PCMA Foundation Board Chair Predicts ‘Stronger, More Progressive Industry’

Angie Ranalli, 2021 Chair of the PCMA Foundation Board, looks back on a year of challenges and successes, and the changes the pandemic has brought to the business events industry.

Author: Casey Gale       

Angie Ranalli

Angie Ranalli, outgoing Chair of the PCMA Foundation Board, speaks at Educon 2021 in Phoenix. (Jacob Slaton Photography)

Angie Ranalli, 2021 Chair of the PCMA Foundation Board, looks back on a year of challenges and successes, and the changes the pandemic has brought to the business events industry.

When Angie Ranalli spoke to Convene in early 2021 about her goals as Chair of the PCMA Foundation Board, she said she wanted the Foundation to help PCMA members to survive and thrive during challenging times through scholarships, education, and other useful tools.

Nearly a year later, Ranalli, San Diego Tourism Authority’s vice president of sales, Midwest region, reflected on her past year in office, the Foundation’s accomplishments, as well as what she’s anticipating in the year ahead.

When you look back at the last year as chair of the PCMA Foundation Board of Trustees, what accomplishments stand out to you?

When I started out on the Foundation Board over five years ago, none of us would’ve ever really thought to plan for what’s happened [the pandemic]. However, I’m grateful that the Foundation was created because what it makes available in our current environment has been crucial. It’s allowed PCMA to step up with immediate tools in the way of what we were able to deliver with DES, and that continued, and the numbers of people to whom we were able to provide the certificates, and how that impacted their immediate needs. Then — the number of scholarships that we provided this year alone, just so that our members could attend face-to-face events.

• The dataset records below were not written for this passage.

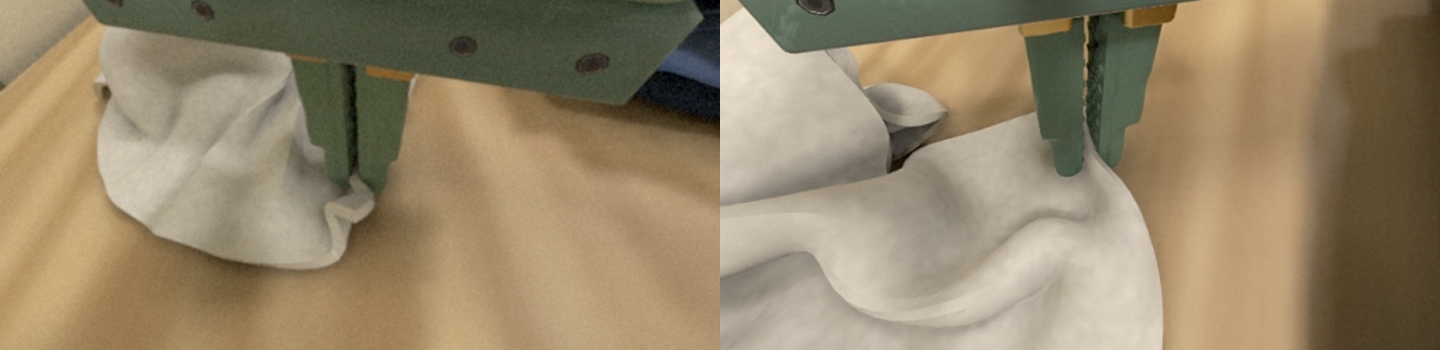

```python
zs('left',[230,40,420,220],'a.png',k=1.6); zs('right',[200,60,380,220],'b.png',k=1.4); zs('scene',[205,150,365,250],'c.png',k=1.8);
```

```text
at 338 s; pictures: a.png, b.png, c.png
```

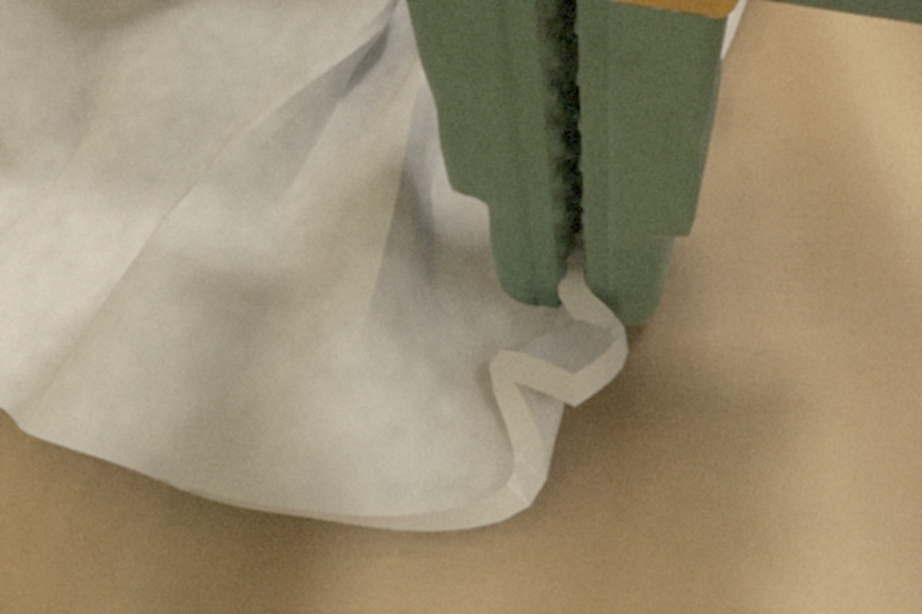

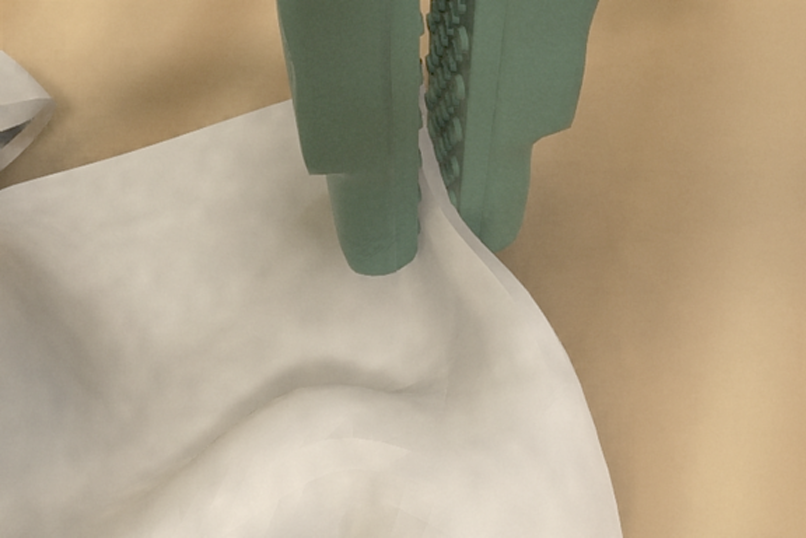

Probably the biggest impact, though, is us committing to the strategic corpus goal of $25 million by 2030, because that really future proofs our commitment to enrich the industry, moving forward with scholarships, grants, and research. In other words, the $25 million provides us with the ability to commit $1 million every year. But the fact that we collectively have decided that we have to bank this committed amount by 2030, if not sooner, was the most important. PCMA needs to serve that role to its members — it needs to be where you can go for your education.

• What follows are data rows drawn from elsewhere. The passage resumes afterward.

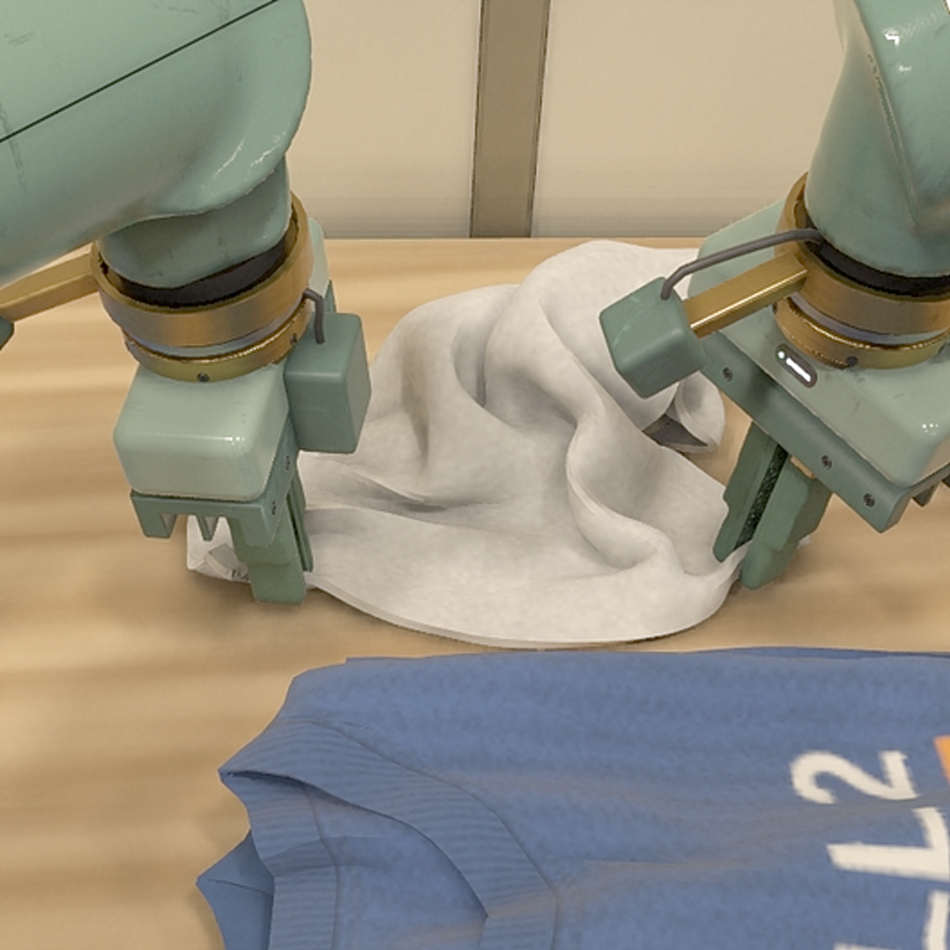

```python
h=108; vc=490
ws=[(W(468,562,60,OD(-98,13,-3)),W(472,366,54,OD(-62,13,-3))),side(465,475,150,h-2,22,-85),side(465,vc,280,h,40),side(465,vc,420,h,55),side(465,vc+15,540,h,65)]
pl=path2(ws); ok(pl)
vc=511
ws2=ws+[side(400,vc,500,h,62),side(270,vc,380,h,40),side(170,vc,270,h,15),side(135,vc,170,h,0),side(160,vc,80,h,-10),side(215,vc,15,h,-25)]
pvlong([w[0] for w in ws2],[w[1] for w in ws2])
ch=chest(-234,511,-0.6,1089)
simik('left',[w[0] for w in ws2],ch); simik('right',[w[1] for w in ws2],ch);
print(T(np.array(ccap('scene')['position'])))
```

What are some of the highlights of the last year for you personally?

For me, the highlight — because it was so important — was the [time for] reflection and listening — listening to our members as well as other industry leaders. Then, of course, re-engagement [after the beginning stages of the pandemic], because once you really did the reflection and listening, you were able to step back in and attempt to address events: What could be accomplished in the course of 2021, what could be salvaged, and what could we possibly move forward? I think that’s a highlight many people share.

What do you consider to be the biggest challenge and opportunity for the events industry in 2022? 

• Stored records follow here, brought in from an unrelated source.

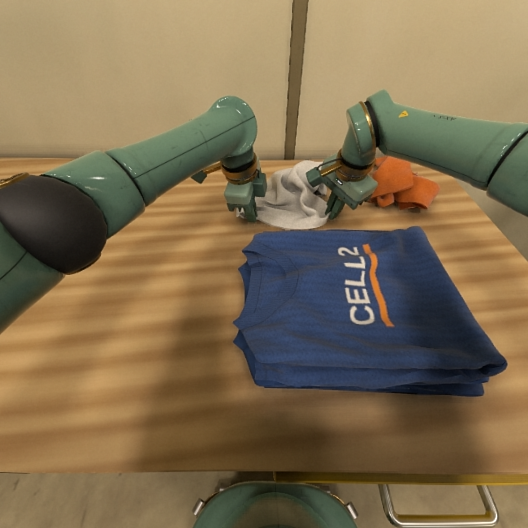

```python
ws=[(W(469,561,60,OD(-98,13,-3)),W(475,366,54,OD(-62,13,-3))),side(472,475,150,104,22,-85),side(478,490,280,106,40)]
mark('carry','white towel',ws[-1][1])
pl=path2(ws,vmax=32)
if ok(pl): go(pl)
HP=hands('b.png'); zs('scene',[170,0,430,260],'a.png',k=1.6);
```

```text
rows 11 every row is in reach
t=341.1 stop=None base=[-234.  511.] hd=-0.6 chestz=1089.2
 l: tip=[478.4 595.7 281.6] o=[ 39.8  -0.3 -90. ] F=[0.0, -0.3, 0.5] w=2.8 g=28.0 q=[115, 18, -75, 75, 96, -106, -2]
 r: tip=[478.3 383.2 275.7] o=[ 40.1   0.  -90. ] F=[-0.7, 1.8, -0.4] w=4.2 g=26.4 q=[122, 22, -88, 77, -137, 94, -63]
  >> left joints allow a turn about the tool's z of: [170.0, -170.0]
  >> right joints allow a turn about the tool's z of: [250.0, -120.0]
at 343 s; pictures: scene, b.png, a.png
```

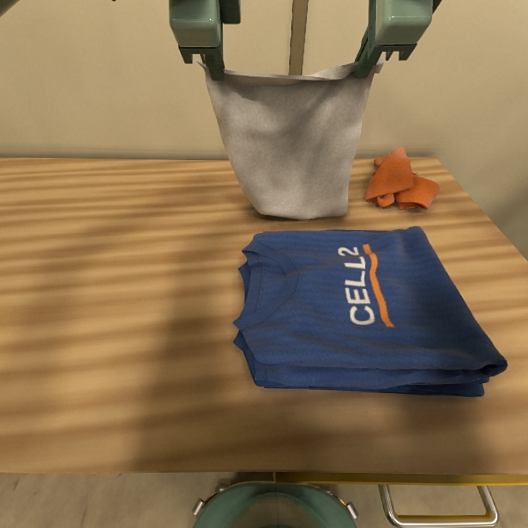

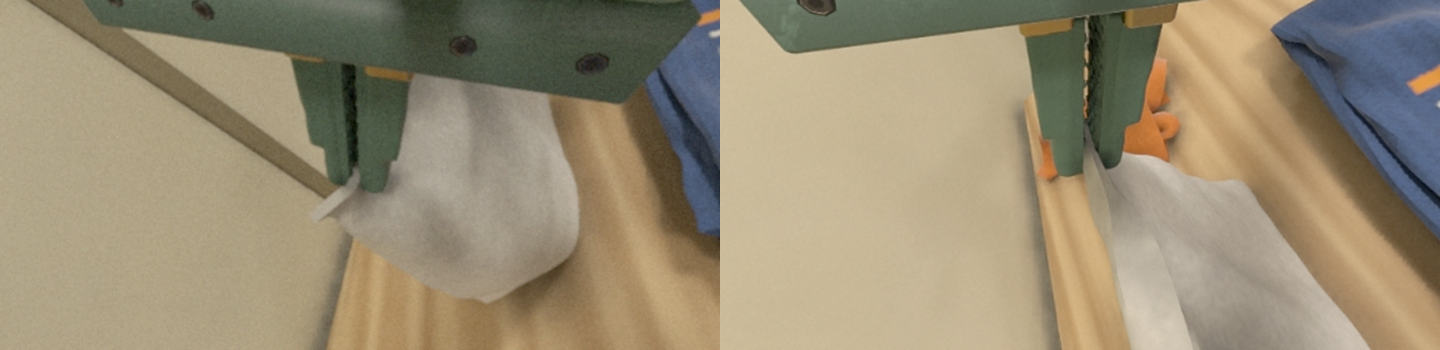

We had a forced pause. I think all the downtime has really given us permission to rethink, and to become more transparent as we’re designing recovery strategies. I think we can and should be more intentional, and inclusive about future training, mentoring, and hiring practices. This, of course, includes DEI. And in terms of our environment, our industry is such a major participant, and has an impact on the environment. All of our organizations can rethink their strategies on [being environmentally conscious], to be active participants, and I think that’s extremely exciting. It goes beyond LEED certifications — it’s at every level of the industry, and it doesn’t matter what kind of stakeholder you are. Everyone can have an impact.

I don’t think any of us are naive. I think we know it’s a new environment out there, but I think there’s been enough time, and with enough challenges that have occurred along the way, that we’re going to be a stronger, more progressive industry, and that in itself excites me.

Casey Gale is an associate editor at Convene.